I had recently written about my experience speaking with people in South Africa about breastfeeding, and I realized I never have written about my own observations of breastfeeding in Ethiopia.
Ethiopia has an interesting history because it is one of the only African country never colonized. This makes for a very different atmosphere than many of the other African countries I have visited.
The rural areas of Ethiopia have a weaning age of anywhere from eight months to eight years old. To see a two-year-old breastfeeding in public is not an uncommon sight. It is not taboo to breastfeed a child older than two in public, but less frequent nursing makes public breastfeeding less frequent and less seen.
Another common occurrence in various rural communities of Ethiopia is communal/shared breastfeeding. It is common for lactating relatives to breastfeed each other’s children, as well as neighbors in the community. Various friends in Asia have explained to me about nursing as a ritual for children after school. However, an almost identical scenario has been found in Ethiopia. Children will come home from school and immediately go to their mothers to nurse. If the mother is not home, they will go to a neighbor’s house to breastfeed. One of our dearest friends from Ethiopia (now living in the states) told us stories of breastfeeding and cross-nursing as the norm growing up. Her husband cross-nursed like the above scenario and weaned at age nine years.
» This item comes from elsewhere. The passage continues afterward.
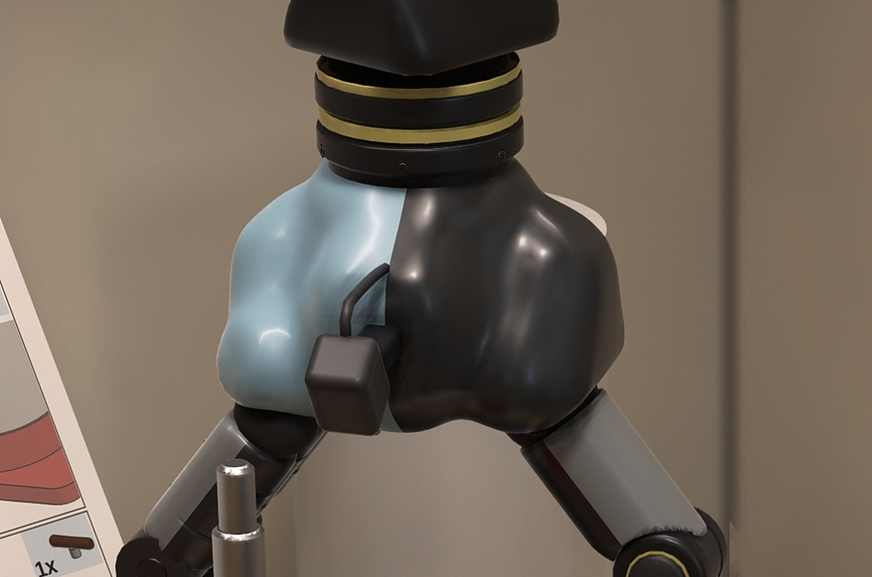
In larger cities, like the capital, Addis Ababa, Western influence and aggressive formula marketing has lowered the average weaning age quite significantly. Children, on average, still seemed to breastfeed longer than the average for the US. However, it is a huge change from the other parts of the country. UNICEF and WHO are an active presence in Addis Ababa and are working hard to neutralize the damage of formula marketing companies in these areas. The breastfeeding rate in developing countries was on a serious decline due to aggressive formula marketing campaigns. However, due to the firm stance of Save the Children, Unicef, and WHO and their active role in educating women about the dangers of using formula with unclean water and the health benefits of breastfeeding to two years, the breastfeeding rate is helping combat the unhealthy marketing of formula and early weaning.

Rough Translation:
“Breastfeeding is your child’s life
Breastfeeding benefits the mom
When you feed the baby it creates more milk.”
What I think upsets me most about the industrialization and marketing in countries like Ethiopia, is not that it exists, but that there is absolutely no morality in a company like Nestle, which specifically targeting impoverished mothers with only access to contaminated water, yet still tries to sell their product to them without providing a solution for their contaminated water issues.
When I think of breastfeeding in Ethiopia, I have mixed feelings because I believe they are at a crossroads in the country in terms of development which could have a positive or negative effect on the health of the children and mothers in Ethiopia’s borders. I think it is really going to come down to global enlightenment of certain health issues and the continuation of normalizing breastfeeding in the Western World.